Für die FMLN dürfte es schwierig werden, bei den Unidad-Wählern Zuspruch zu finden. Nach einer Umfrage, die die salvadorianische Zeitung El Mundo Anfang Dezember 2013 auf ihrer Interetseite veröffentlicht hatte, konnten sich zu diesem Zeitpunkt 23 Prozent der Unidad-Wähler vorstellen, ihre Stimme für ARENA abzugeben, nur neun Prozent tendierten zur FMLN. Die Anhängerschaft des Bündnisses neigt also deutlich der Rechten zu. Saca stammt schließlich selbst aus der Republikanisch-Nationalistischen Allianz, gewann mit ihr 2004 die Präsidentschaftswahlen und regierte bis 2009, als die ARENA nach vier Legislaturperioden die Regierung erstmals an die FMLN unter Mauricio Funes verlor. Im Zuge interner Streitigkeiten wurde Saca im Dezember 2009 aus der Partei ausgeschlossen.

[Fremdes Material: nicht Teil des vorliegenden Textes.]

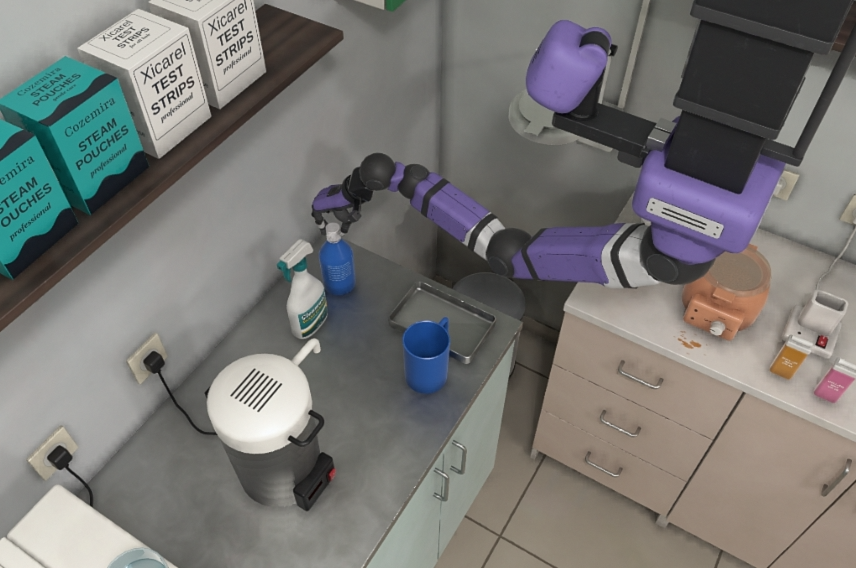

Die Wahlen wurden von zahlreichen internationalen Beobachtern begleitet, darunter der 2012 aus dem Amt geputschte Expräsident von Paraguay, Fernando Lugo, sowie Manuel Zelaya, der 2009 als honduranischer Präsident durch einen Staatsstreich gestürzt worden war. Lugo bezeichnete die Wahl in El Salvador als »ruhig und diszipliniert«. »Die Säule, auf der die salvadorianische Demokratie ruht, sind die Friedensabkommen, die vor 22 Jahren unterzeichnet wurden, und das beweist, daß sich der demokratische Prozeß festigt«, sagte er. Damit bezog Lugo sich auf den Abschluß der Friedensverhandlungen zwischen Regierung und FMLN, durch die der seit 1980 dauernde bewaffnete Kampf beendet wurde. 1994 trat die FMLN erstmals als legale Partei zu Wahlen an. Cerén, der als Kommandant der Guerilla bereits an den Verhandlungen beteiligt war, ist im Gegensatz zum bisherigen Staatschef ein Vertreter des linken Flügels der FMLN und hatte bereits im Dezember erklärt, dem antiimperialistischen Staatenbündnis ALBA beitreten zu wollen. In ihrem Wahlprogramm kündigt die FMLN unter anderem an, Bildung und Forschung zu fördern, die medizinische Versorgung weiter zu verbessern, staatliche Bürokratie abzubauen und die Infrastruktur zu stärken.